En 2005, l’AP-HM décide de remplacer ses logiciels faits maison, dont l’obsolescence occasionne 15 millions d’euros de pertes chaque année. Ambitieux, le projet de dossier patient informatisé a « dès le départ été mal engagé », selon le rapport. La société prestataire retenue, Cerner-IBM, a son siège à Kansas City, et une expérience en France quasi nulle, à l’exception d’un projet similaire mené au CHU de Saint-Étienne - un autre « échec ». De 2007 à 2010, le projet marseillais est retardé à huit reprises. L’éditeur Cerner « avait sous estimé l’ampleur des travaux nécessaires à la francisation de son logiciel », tandis que les équipes informatiques de l’AP-HM ne se sont pas révélées à la hauteur de l’enjeu.
D’erreurs en retards, l’opération aura donc coûté 14 millions à l’établissement. Un « gaspillage » aggravé par l’attribution « sans discernement » d’une subvention nationale de 9 millions (plans Hôpital 2007 et 2012). En conclusion, les magistrats notent que l’autonomie laissée aux hôpitaux en matière de choix informatiques « n’est pas sans risque ». La Cour recommande à la DGOS et aux ARS de suivre de près les projets informatiques hospitaliers. La Cour suggère en outre qu’un opérateur unique assure la maîtrise d’ouvrage des projets complexes.
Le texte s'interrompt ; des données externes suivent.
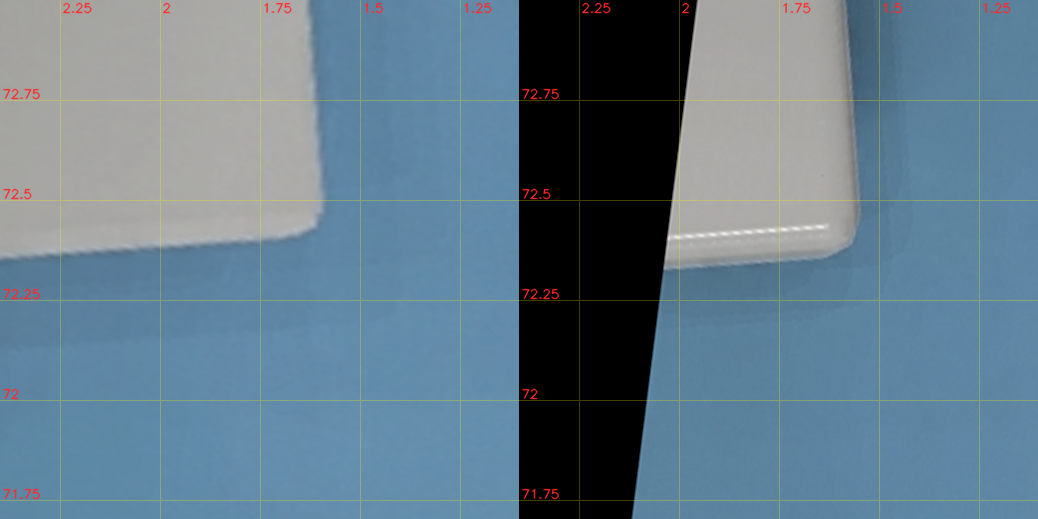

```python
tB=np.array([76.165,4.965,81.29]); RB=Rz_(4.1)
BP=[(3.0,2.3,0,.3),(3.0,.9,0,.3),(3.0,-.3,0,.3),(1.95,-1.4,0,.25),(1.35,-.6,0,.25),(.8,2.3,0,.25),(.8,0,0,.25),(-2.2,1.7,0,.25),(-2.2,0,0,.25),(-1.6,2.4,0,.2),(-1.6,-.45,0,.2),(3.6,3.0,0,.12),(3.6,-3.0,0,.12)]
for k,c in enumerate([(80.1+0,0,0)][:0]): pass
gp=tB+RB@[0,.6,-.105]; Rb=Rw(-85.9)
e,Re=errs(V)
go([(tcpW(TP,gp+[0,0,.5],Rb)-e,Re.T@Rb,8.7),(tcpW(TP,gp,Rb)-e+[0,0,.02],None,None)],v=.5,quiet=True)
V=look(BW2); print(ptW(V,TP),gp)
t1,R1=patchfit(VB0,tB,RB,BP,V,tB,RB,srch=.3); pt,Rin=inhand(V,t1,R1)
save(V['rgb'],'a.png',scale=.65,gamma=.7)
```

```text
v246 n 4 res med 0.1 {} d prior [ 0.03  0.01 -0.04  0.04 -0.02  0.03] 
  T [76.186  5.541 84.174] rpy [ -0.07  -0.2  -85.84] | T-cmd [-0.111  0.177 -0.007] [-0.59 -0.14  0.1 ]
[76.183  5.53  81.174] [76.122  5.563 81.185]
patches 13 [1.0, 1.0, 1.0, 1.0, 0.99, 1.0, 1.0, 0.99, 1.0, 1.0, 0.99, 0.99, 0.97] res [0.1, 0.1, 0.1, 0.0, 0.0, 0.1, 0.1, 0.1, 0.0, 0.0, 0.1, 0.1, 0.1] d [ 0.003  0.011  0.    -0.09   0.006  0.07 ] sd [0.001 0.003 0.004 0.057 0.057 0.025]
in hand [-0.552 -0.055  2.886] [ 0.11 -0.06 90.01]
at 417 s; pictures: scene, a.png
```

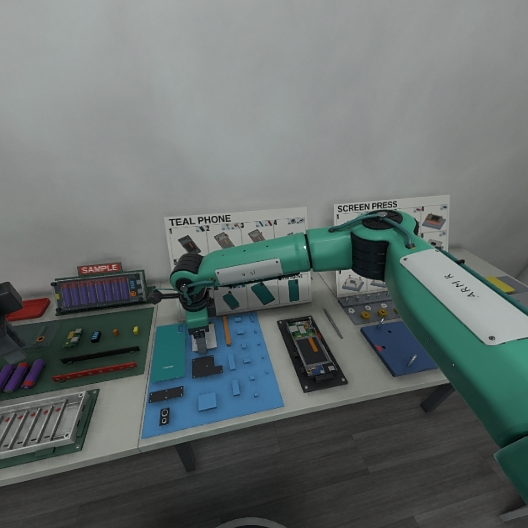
• L’immense gâchis du patrimoine hospitalier
La désastreuse gestion du patrimoine hospitalier privé non affecté aux soins est l’un des points sur lesquels s’attarde la Cour des Comptes. Deuxième poste de dépenses après le personnel, le patrimoine hospitalier s’étend sur 60 millions de m2 (soit 20 de plus que l’État) et génère des recettes de cent millions d’euros par an.
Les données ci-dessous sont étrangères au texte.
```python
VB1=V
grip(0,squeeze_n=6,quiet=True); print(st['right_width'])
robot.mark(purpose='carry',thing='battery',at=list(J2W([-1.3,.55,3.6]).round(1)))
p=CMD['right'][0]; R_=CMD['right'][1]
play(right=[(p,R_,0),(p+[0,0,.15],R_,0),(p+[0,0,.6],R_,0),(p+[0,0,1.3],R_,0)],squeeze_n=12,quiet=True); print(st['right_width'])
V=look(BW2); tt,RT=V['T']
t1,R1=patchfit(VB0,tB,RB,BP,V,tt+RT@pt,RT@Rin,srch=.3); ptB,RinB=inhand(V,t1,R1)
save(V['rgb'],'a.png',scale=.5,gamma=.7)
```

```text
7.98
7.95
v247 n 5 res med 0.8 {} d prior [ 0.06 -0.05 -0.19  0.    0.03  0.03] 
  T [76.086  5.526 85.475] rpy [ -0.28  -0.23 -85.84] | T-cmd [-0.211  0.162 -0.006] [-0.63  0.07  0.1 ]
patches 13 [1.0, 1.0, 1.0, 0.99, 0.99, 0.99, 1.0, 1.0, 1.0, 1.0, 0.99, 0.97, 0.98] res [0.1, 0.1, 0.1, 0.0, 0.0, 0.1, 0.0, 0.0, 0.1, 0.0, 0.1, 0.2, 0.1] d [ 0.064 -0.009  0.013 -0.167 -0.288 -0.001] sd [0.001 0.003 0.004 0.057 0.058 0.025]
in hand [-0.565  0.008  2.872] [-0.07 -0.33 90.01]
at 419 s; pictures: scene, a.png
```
Alors que l’endettement des hôpitaux a dépassé 24 milliards d’euros en 2010, la Cour des Comptes reproche à ces derniers de ne pas valoriser la richesse que représente leur patrimoine, dont beaucoup ignorent la valeur réelle faute de transparence comptable. Le patrimoine immobilier est bien trop souvent utilisé « pour le logement de(s) personnels dans des conditions mal maîtrisées » au détriment de « cessions immobilières demeurées rares » ou mal gérées. À leur décharge, les établissements naviguent souvent à vue faute d’une politique de revalorisation du patrimoine claire impulsée par les administrations de tutelle.
Sévère, la Cour des Comptes émet une série de recommandations pour sortir de cette gabegie. Les sages exhortent à « améliorer l’information budgétaire et comptable » et à « mettre fin aux dérives de la politique de logements des établissements » en « redéfinissant la politique d’attribution et de tarification » pour les agents de la fonction hospitalière. Au niveau des tutelles, la Cour aspire à « définir une stratégie immobilière au niveau national et élargir la mission du conseil de l’immobilier de l’État au secteur hospitalier » tout en rappelant le rôle central des Agences régionales de santé (ARS).